An ode is a form of poetry wherein the poem has a distinctly stated addressee. In the case of “A Supermarket in California,” Whitman is that addressee. Odes are commonly used to celebrate another person, and can vary greatly in form though are typically considered to be a type of lyric poetry, often short in length.

Structurally, odes contain three key elements: the strophe, the antistrophe, and the epode. In “A Supermarket in California,” all three of these elements can be found. Ginsberg’s poem is divided into three distinct sections. The opening, composed of standard strophes, the middle of the poem, also written in strophes that serve to complicate the ideas presented in the opening lines, and the ending of the poem, which deviates from the tone and pacing of the earlier strophes and summarizes the primary conceit of the poem.

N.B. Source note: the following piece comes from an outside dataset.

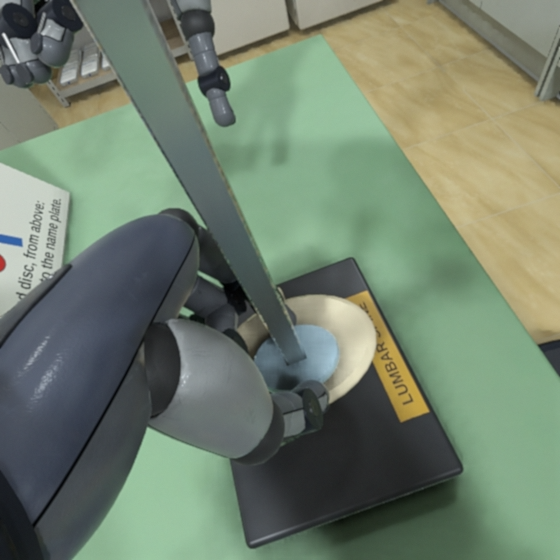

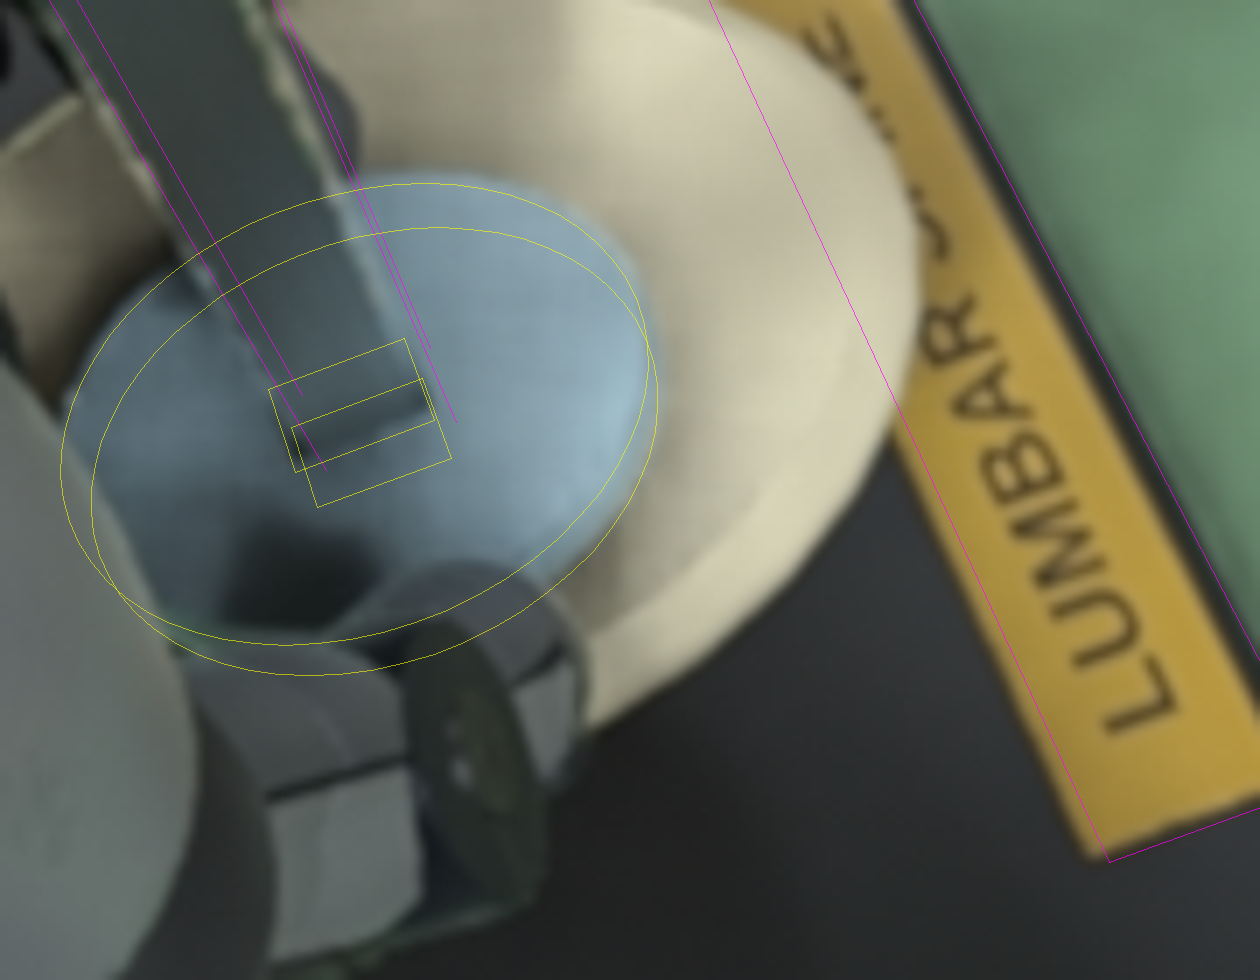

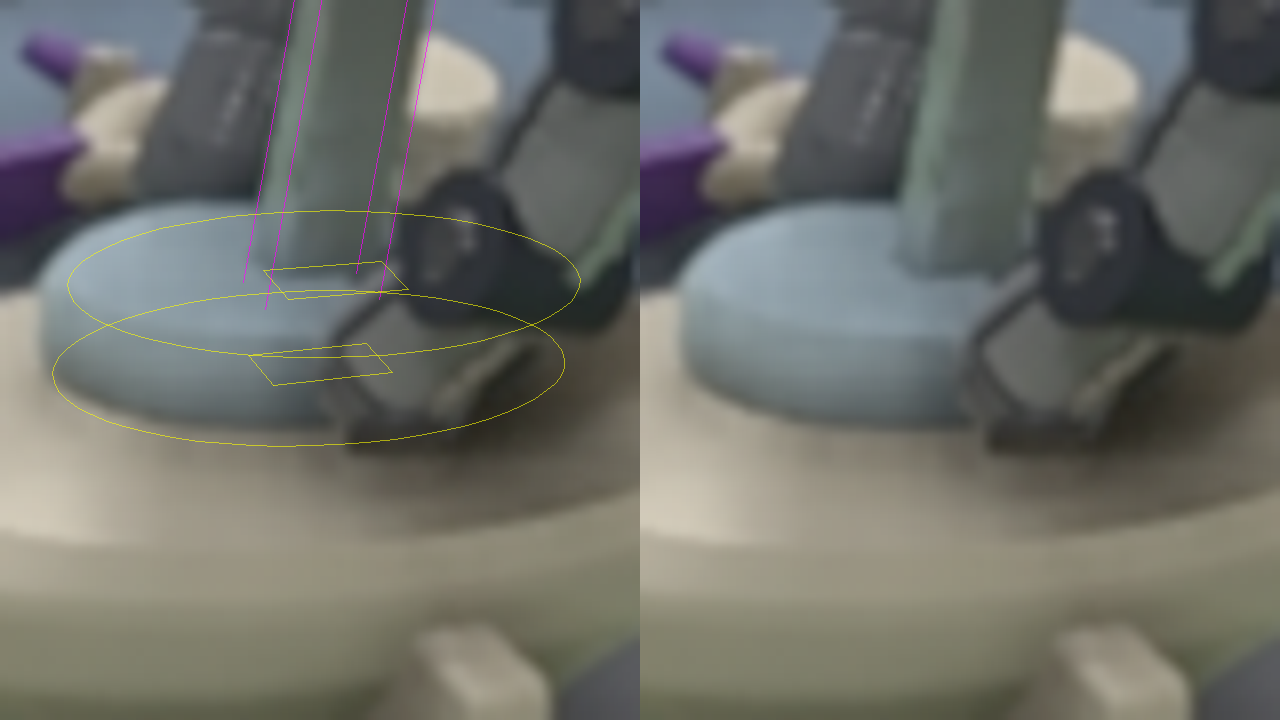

Odes, while a traditional form of poetry, can range from traditional and old-fashioned sounding poems to more contemporary poems, such Ginsberg’s. Ode might be used also as an umbrella term applied to any poem addressed to a specific person, place, or thing.

Apostrophe

The narrator of “A Supermarket in California” directly addresses Walt Whitman, seeks counsel from Whitman, and later sees Whitman in the supermarket. This type of direct address is known as an apostrophe—it’s different than the punctuation mark of the same name. This literary device appears throughout the poem; it’s use highlights Ginsberg’s loneliness by showing him not only speaking to long-gone poets like Whitman and Garcia Lorca, but by personifying loneliness through these poets. Garcia Lorca struggled with his sexual orientation, much in the same way that Ginsberg did before seeing a therapist and subsequently embracing his orientation. Like Whitman and Ginsberg, Lorca’s work was often banned for homoerotic undertones. The loneliness Ginsberg invokes is a personified feeling of isolation, a lifestyle and poetics that often fit only on the fringes of the societies in which these poets wrote. The use of apostrophe also provides Ginsberg with comrades-in-arms, for all these poets would take offense to the hyper-capitalist symbolism in a neon supermarket.